Приглашаем посетить сайт

«Мемуары» кардинала де Реца
Вторая часть (2)

2

Нужду в долготерпении я почувствовал еще сильнее месяца три или четыре спустя при происшествии, которому вначале дало повод невежество Мазарини, но который усугубило его коварство. Епископ Вармии, один из послов, прибывших за королевой Польской [19], заблагорассудил совершить церемонию бракосочетания в соборе Богоматери. А я позволю себе напомнить вам, что епископы и архиепископы Парижские никогда не уступали права отправлять службы в своей церкви никому, кроме кардиналов королевской крови; дядя мой навлек на себя жестокую хулу всего своего капитула, допустив, чтобы королеву Английскую обвенчал кардинал де Ларошфуко [20].

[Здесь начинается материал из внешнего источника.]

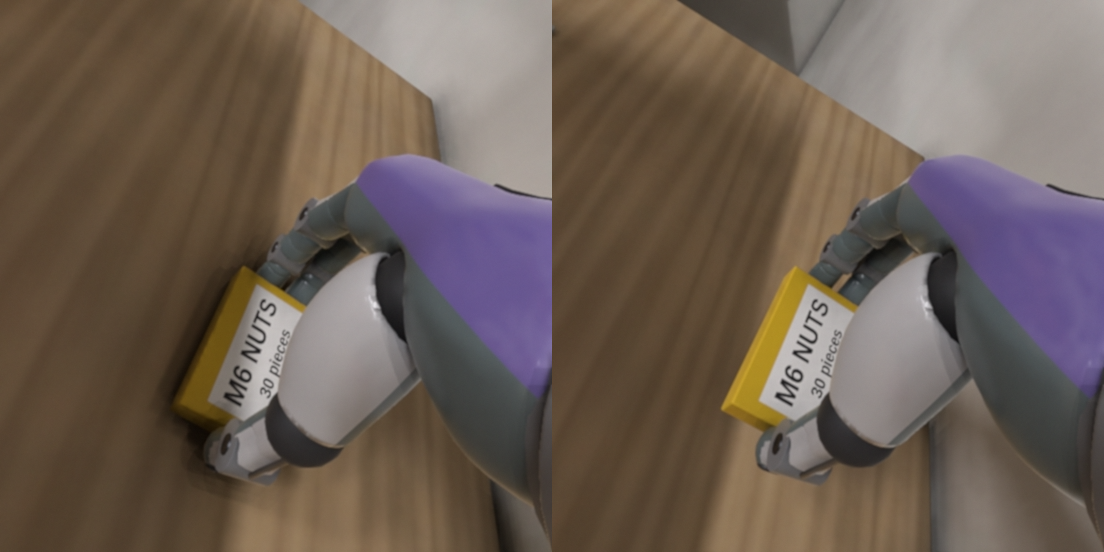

Дядя отбыл во вторую свою поездку в Анжу как раз накануне праздника Святого Дионисия[ 21], а в самый день праздника церемониймейстер двора Сенто доставил мне прямо в собор Богоматери именное повеление приготовить собор для епископа Вармии, притом составленное в таких выражениях, какими приказывают купеческому старшине [22] приготовить Ратушу для балета. Я показал бумагу декану и каноникам, которые находились при мне, сказав им, что нисколько не сомневаюсь: это ошибка, допущенная каким-нибудь письмоводителем государственного секретаря; я завтра же отправлюсь в Фонтенбло, где пребывает двор, дабы самому пролить свет на это недоразумение. Сильно взволнованные, они хотели сопровождать меня в Фонтенбло, но я этому воспротивился, пообещав, в случае надобности, послать за ними.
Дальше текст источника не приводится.